Le pouvoir soviétique et Staline sont inconcevables sans violence, dit Chlevnyuk. Tout a commencé en 1936 avec les procès-spectacles contre les hauts responsables du parti et les anciens rivaux de Staline, Grigori Zinoviev, Lev Kamenev et autres. S’ensuivit le nettoyage de l’Armée rouge, dont furent victimes la plupart des généraux et des officiers d’état-major supérieurs.

Comment Staline a liquidé de vieux compagnons?

Les opérations dites de masse ont commencé avec l’ordre du NKWD n° 00447 du 30 juillet 1937 « pour réprimer les anciens koulaks, criminels et autres éléments antisoviétiques ». À cause de la guerre civile espagnole, à cause du réarmement de l’Allemagne hitlérienne, Staline avait foudroyé le danger de guerre et voulait éliminer tout adversaire, dit Chlewnjuk. « Il s’agissait de la destruction d’une Cinquième Colonne qui n’existait pas, juste dans l’esprit de Staline. »

Les persécutions ont touché des paysans, d’anciens fonctionnaires tsaristes, des prêtres, des croyants et des communistes accusés de s’écarter de la doctrine pure.
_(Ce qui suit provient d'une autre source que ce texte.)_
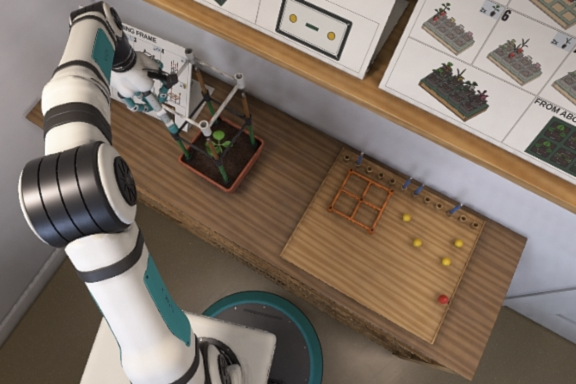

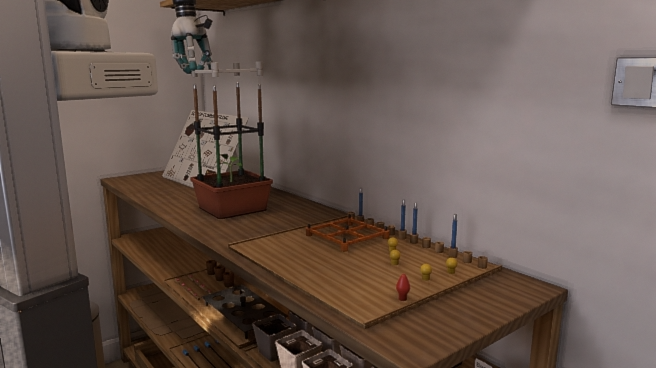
Ils ont été arrêtés, torturés et condamnés par des troïkas de trois juges. Les condamnations à mort ont été exécutées immédiatement. Toutes les républiques soviétiques, toutes les régions ont été informées du nombre de personnes qui ont dû être arrêtées et abattues. Et tous les dirigeants locaux ont demandé des quotas plus élevés pour se distinguer de Staline et de son chef sanguinaire des services secrets Nikolaï Yeshov. Les aveux grotesques faits aux condamnés n’ont fait qu’encourager le dictateur dans sa paranoïa d’être entouré de traîtres, saboteurs, trotskystes et autres dissidents.
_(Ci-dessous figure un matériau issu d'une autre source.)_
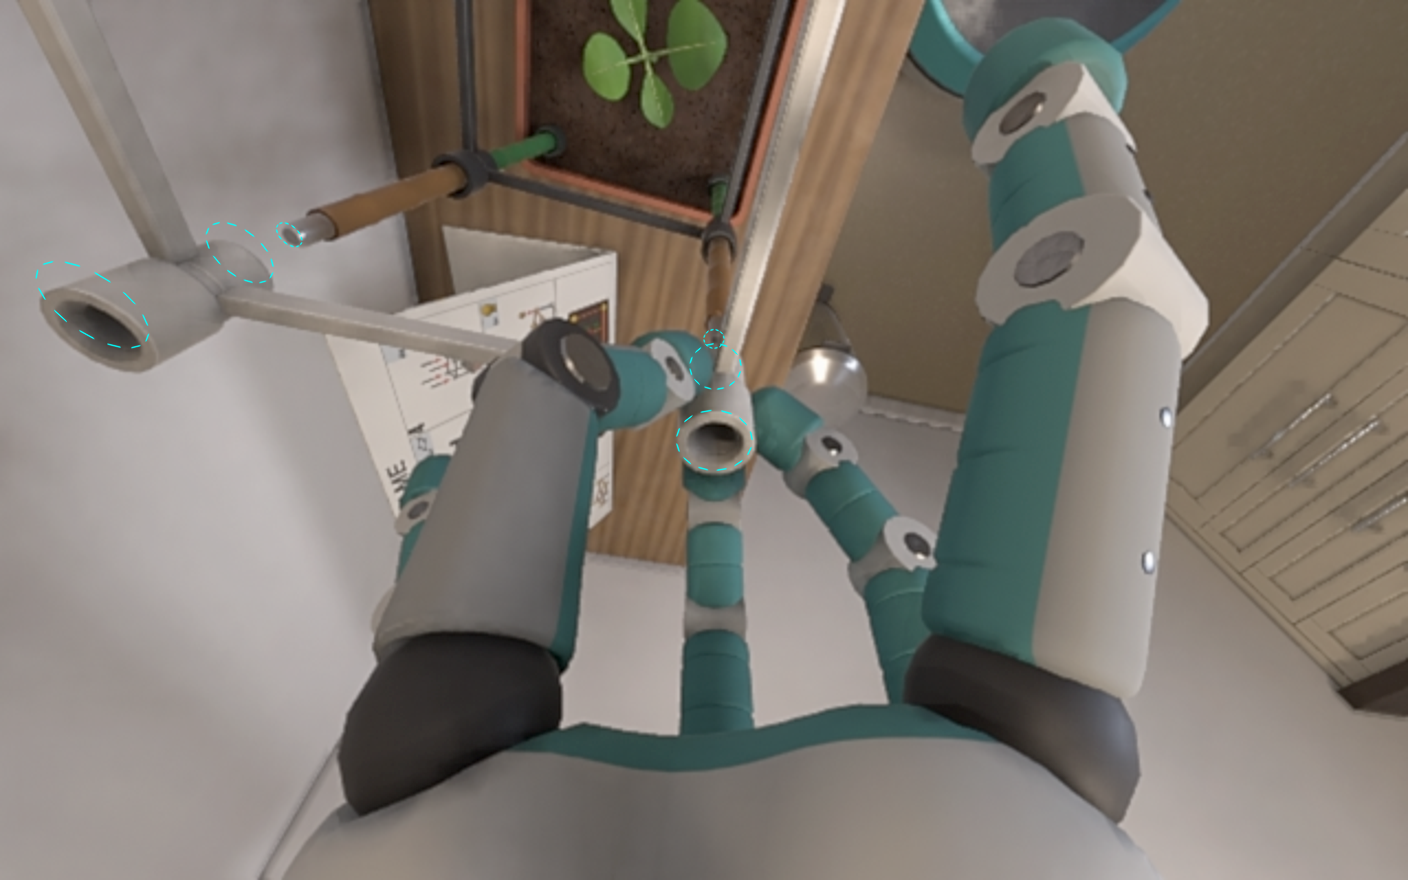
Des opérations de masse ont également été menées contre des minorités nationales – Allemands russes, Polonais, Lettons, Estoniens, Finlandais, Grecs, Iraniens, Coréens et Chinois. En novembre 1938, les listes de condamnés et d’exécutions prirent des proportions sans précédent, puis Staline mit fin à la Grande Terreur aussi soudainement qu’il l’avait commencé. Chef du renseignement Yeshov est tombé de grâce et a été rapidement liquidé. Son successeur était Lawrenti Beria.